Alleviation of the tax burden, which is still very heavy, should become another area for using public funds. It is much more important and promising than accumulating money in the notorious stabilization fund.
Today, Russia is badly in need of a government that would give up the accountant approach to taxation, one that would view lower taxes as potential investments in Russia’s economic development and not “reduced budget revenues.”

Administrative revolution

Vladimir Putin mentioned the need for administrative reform as one of the reasons for dismissing the cabinet. To all appearances, this will be the main issue of his second term. Here, we can also observe an almost dialectic contradiction: while “assembling” the state, it was necessary to foster and strengthen in every way possible the demoralized and disorganized managerial class. Now it has gotten stronger and has powers beyond all proper measure. Take, for example, officers from sixty (!) federal agencies have the authority to suspend operations at a company without a court ruling. 

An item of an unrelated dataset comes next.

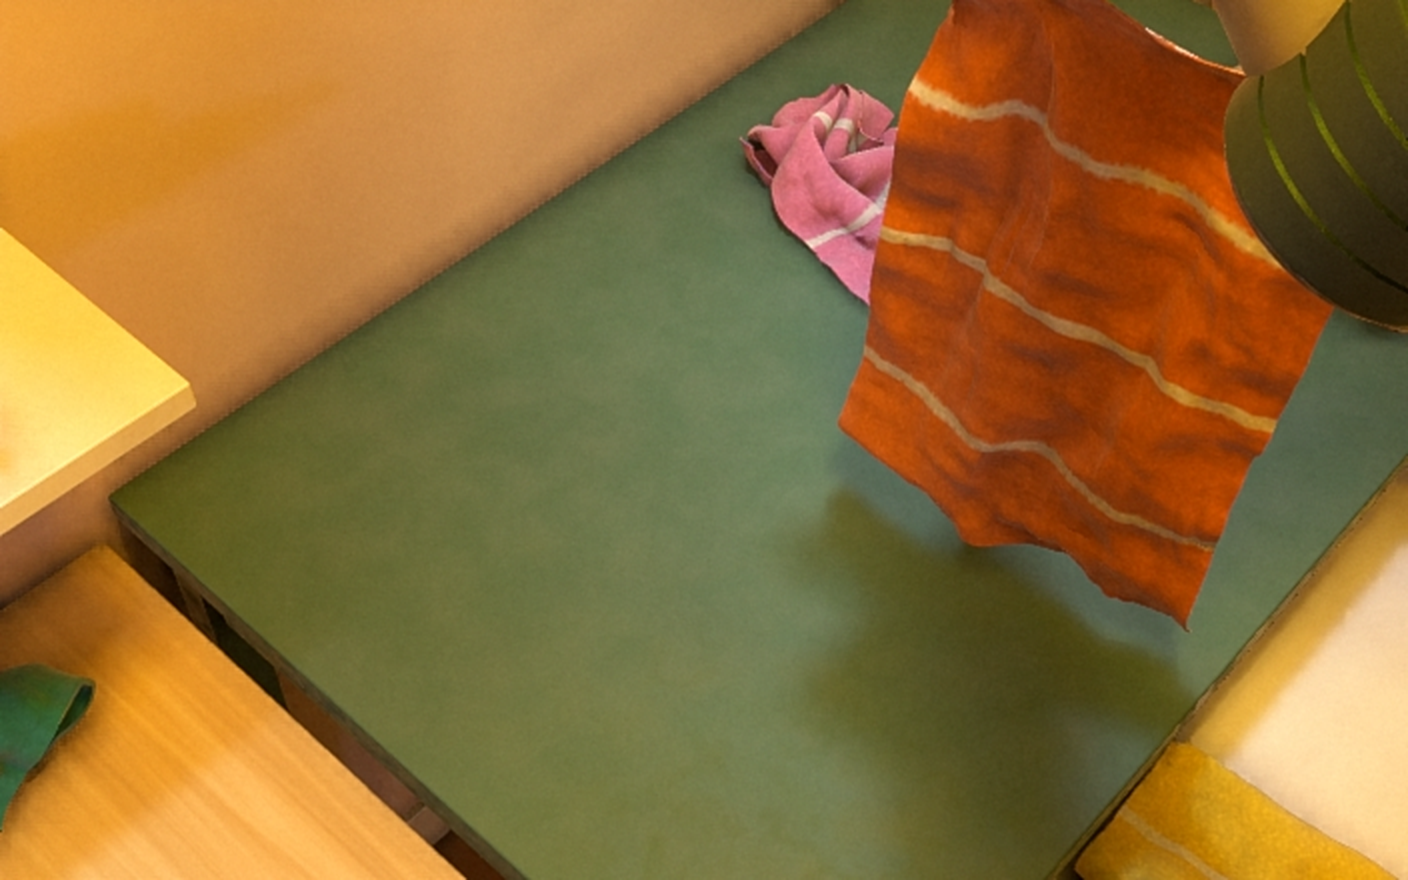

On the same day Putin was speaking with members of the former cabinet, a forum entitled “Administrative Reform and Small Business” took place in Moscow, organized by an entrepreneurial association called Opora Rossii. Acting Vice-Premier Boris Aleshin reported to the public that the state machinery will be reduced by 30%, that the ministries will keep no more than 15% of their present functions, that oversight agencies will be separated from executive agencies, and that commercial organizations will be responsible for conducting official inspections. All this will spells an administrative revolution, as Mikhail Dmitriev, acting First Deputy Minister of Economic Development and one of the draftsmen of the reform, said.
If Putin succeeds in making Russian officialdom compact, efficient and friendly to business and the public and in confining corruption, all other reforms will move along brilliantly and the long-awaited Russian economic miracle will finally occur. There are only two worrisome things: first, no one in the history of Russia has ever succeeded in doing this, and second, a change of government alone is not enough. The government, no matter how progressive the future prime minister may be, will be unable and unwilling to make a revolution on its own. In other words, the second term of Vladimir Putin must partly be a negation of the first term. Such is the nature of dialectics.